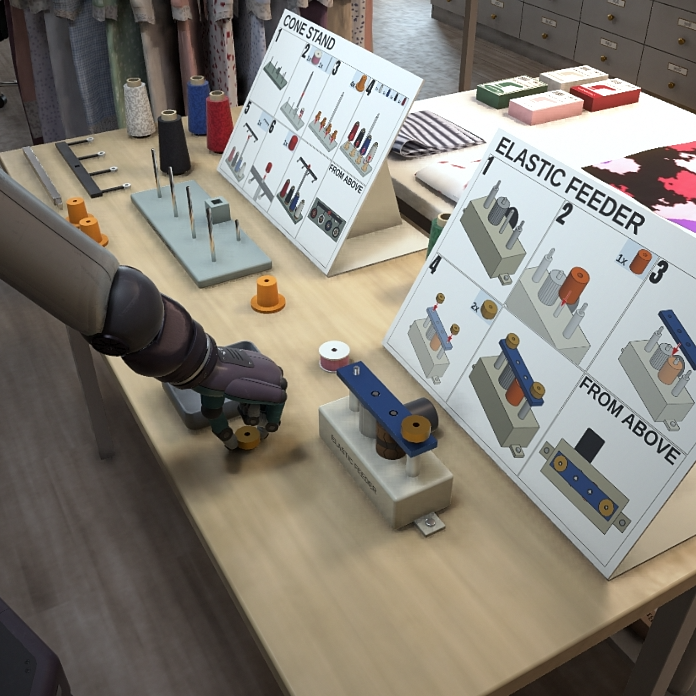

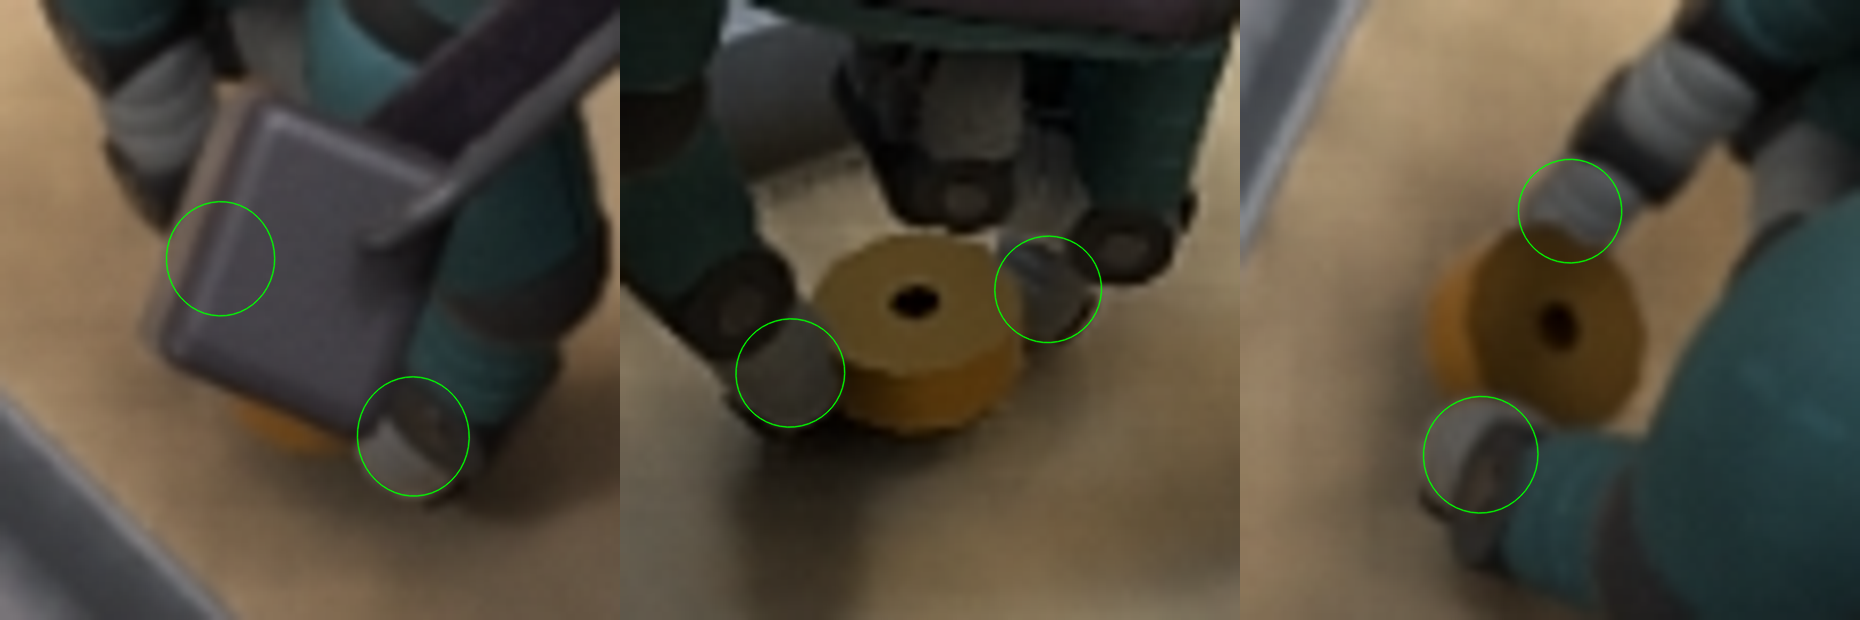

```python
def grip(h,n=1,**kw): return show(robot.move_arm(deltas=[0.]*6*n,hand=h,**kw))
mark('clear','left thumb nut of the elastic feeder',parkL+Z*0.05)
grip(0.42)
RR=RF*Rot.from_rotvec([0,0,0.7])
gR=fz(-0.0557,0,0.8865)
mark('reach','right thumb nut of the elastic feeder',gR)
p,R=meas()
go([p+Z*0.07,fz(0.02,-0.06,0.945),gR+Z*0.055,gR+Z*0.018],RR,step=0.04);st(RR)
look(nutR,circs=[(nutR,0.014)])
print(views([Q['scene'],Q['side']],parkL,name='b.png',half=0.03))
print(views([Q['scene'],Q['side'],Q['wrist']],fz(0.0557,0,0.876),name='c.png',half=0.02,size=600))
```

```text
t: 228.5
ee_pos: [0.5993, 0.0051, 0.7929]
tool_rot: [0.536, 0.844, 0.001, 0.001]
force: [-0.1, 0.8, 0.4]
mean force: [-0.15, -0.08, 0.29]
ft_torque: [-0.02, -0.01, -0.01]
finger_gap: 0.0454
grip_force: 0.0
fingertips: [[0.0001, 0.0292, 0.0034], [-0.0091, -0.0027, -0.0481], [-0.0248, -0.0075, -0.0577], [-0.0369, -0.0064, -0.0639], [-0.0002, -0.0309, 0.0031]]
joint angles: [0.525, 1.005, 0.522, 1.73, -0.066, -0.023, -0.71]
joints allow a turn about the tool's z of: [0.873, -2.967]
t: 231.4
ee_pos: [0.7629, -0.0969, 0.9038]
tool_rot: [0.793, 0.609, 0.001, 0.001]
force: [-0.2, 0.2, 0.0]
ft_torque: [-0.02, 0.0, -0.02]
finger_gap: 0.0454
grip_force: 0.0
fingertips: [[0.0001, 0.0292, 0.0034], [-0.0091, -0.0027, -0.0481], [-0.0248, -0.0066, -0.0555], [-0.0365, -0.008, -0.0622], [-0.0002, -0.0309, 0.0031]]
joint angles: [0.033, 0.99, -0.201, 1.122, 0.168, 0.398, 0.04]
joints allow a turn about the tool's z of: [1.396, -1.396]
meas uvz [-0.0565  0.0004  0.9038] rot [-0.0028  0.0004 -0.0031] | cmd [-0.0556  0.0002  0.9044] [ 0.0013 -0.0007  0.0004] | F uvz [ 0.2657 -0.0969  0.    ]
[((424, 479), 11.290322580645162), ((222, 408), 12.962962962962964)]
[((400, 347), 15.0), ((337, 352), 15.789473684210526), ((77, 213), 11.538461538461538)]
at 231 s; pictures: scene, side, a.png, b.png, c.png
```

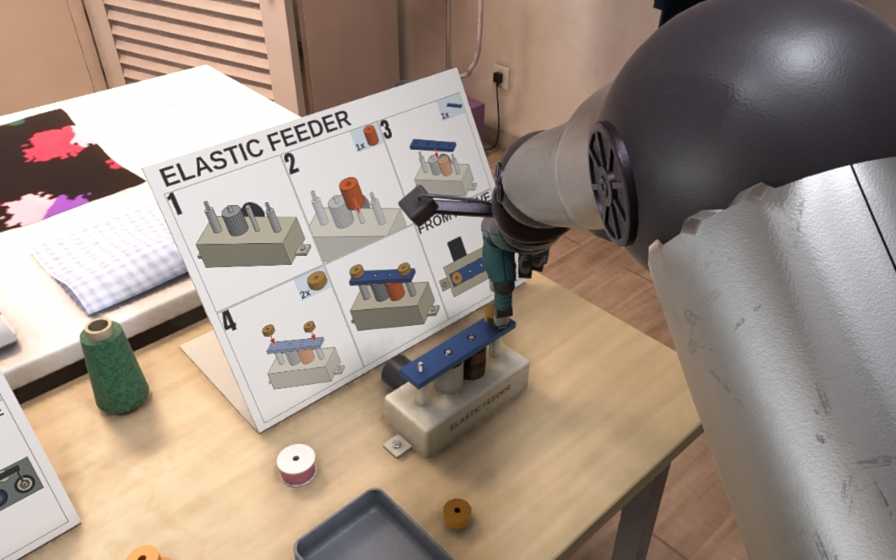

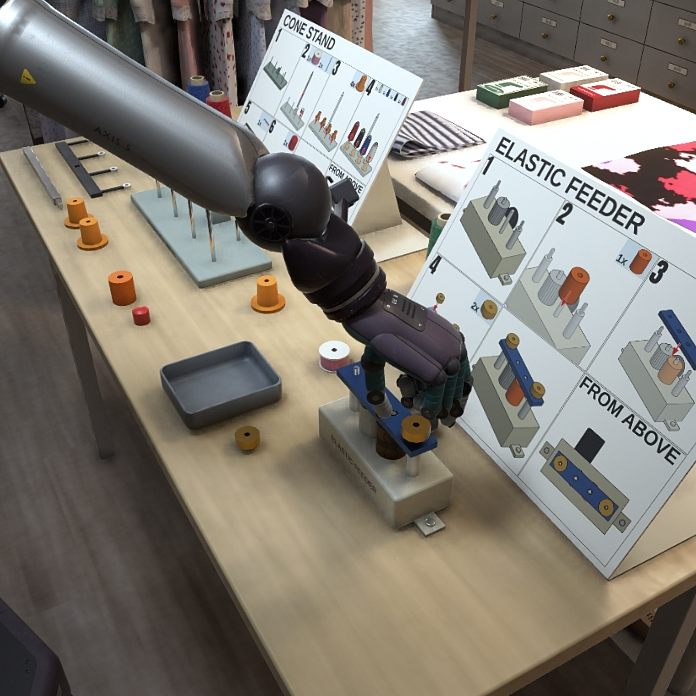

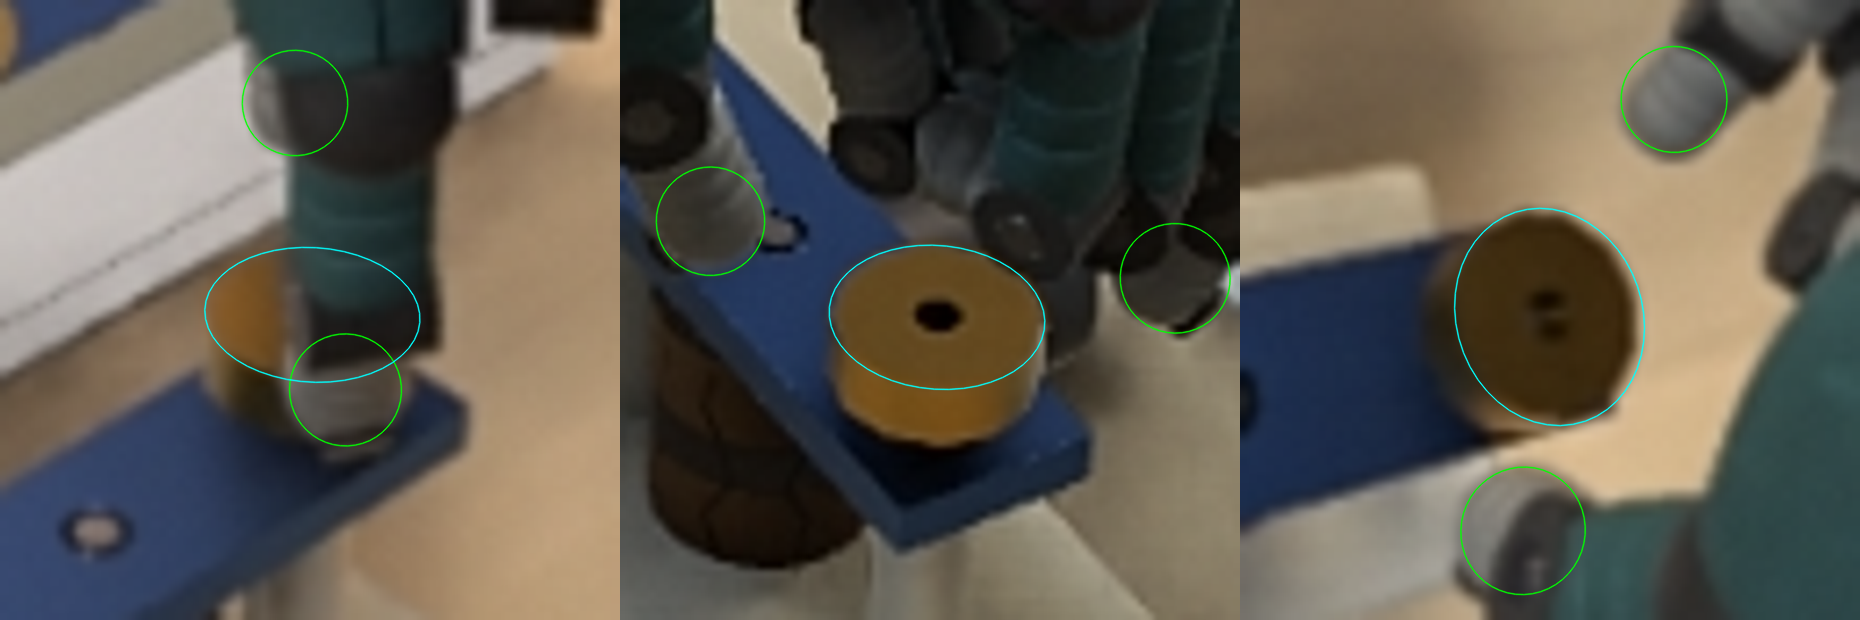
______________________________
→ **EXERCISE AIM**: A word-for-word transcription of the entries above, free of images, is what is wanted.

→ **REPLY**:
```python
def grip(h,n=1,**kw): return show(robot.move_arm(deltas=[0.]*6*n,hand=h,**kw))
mark('clear','left thumb nut of the elastic feeder',parkL+Z*0.05)
grip(0.42)
RR=RF*Rot.from_rotvec([0,0,0.7])
gR=fz(-0.0557,0,0.8865)
mark('reach','right thumb nut of the elastic feeder',gR)
p,R=meas()
go([p+Z*0.07,fz(0.02,-0.06,0.945),gR+Z*0.055,gR+Z*0.018],RR,step=0.04);st(RR)
look(nutR,circs=[(nutR,0.014)])
print(views([Q['scene'],Q['side']],parkL,name='b.png',half=0.03))
print(views([Q['scene'],Q['side'],Q['wrist']],fz(0.0557,0,0.876),name='c.png',half=0.02,size=600))
```

```text
t: 228.5
ee_pos: [0.5993, 0.0051, 0.7929]
tool_rot: [0.536, 0.844, 0.001, 0.001]
force: [-0.1, 0.8, 0.4]
mean force: [-0.15, -0.08, 0.29]
ft_torque: [-0.02, -0.01, -0.01]
finger_gap: 0.0454
grip_force: 0.0
fingertips: [[0.0001, 0.0292, 0.0034], [-0.0091, -0.0027, -0.0481], [-0.0248, -0.0075, -0.0577], [-0.0369, -0.0064, -0.0639], [-0.0002, -0.0309, 0.0031]]
joint angles: [0.525, 1.005, 0.522, 1.73, -0.066, -0.023, -0.71]
joints allow a turn about the tool's z of: [0.873, -2.967]
t: 231.4
ee_pos: [0.7629, -0.0969, 0.9038]
tool_rot: [0.793, 0.609, 0.001, 0.001]
force: [-0.2, 0.2, 0.0]
ft_torque: [-0.02, 0.0, -0.02]
finger_gap: 0.0454
grip_force: 0.0
fingertips: [[0.0001, 0.0292, 0.0034], [-0.0091, -0.0027, -0.0481], [-0.0248, -0.0066, -0.0555], [-0.0365, -0.008, -0.0622], [-0.0002, -0.0309, 0.0031]]
joint angles: [0.033, 0.99, -0.201, 1.122, 0.168, 0.398, 0.04]
joints allow a turn about the tool's z of: [1.396, -1.396]
meas uvz [-0.0565  0.0004  0.9038] rot [-0.0028  0.0004 -0.0031] | cmd [-0.0556  0.0002  0.9044] [ 0.0013 -0.0007  0.0004] | F uvz [ 0.2657 -0.0969  0.    ]
[((424, 479), 11.290322580645162), ((222, 408), 12.962962962962964)]
[((400, 347), 15.0), ((337, 352), 15.789473684210526), ((77, 213), 11.538461538461538)]
at 231 s; pictures: scene, side, a.png, b.png, c.png
```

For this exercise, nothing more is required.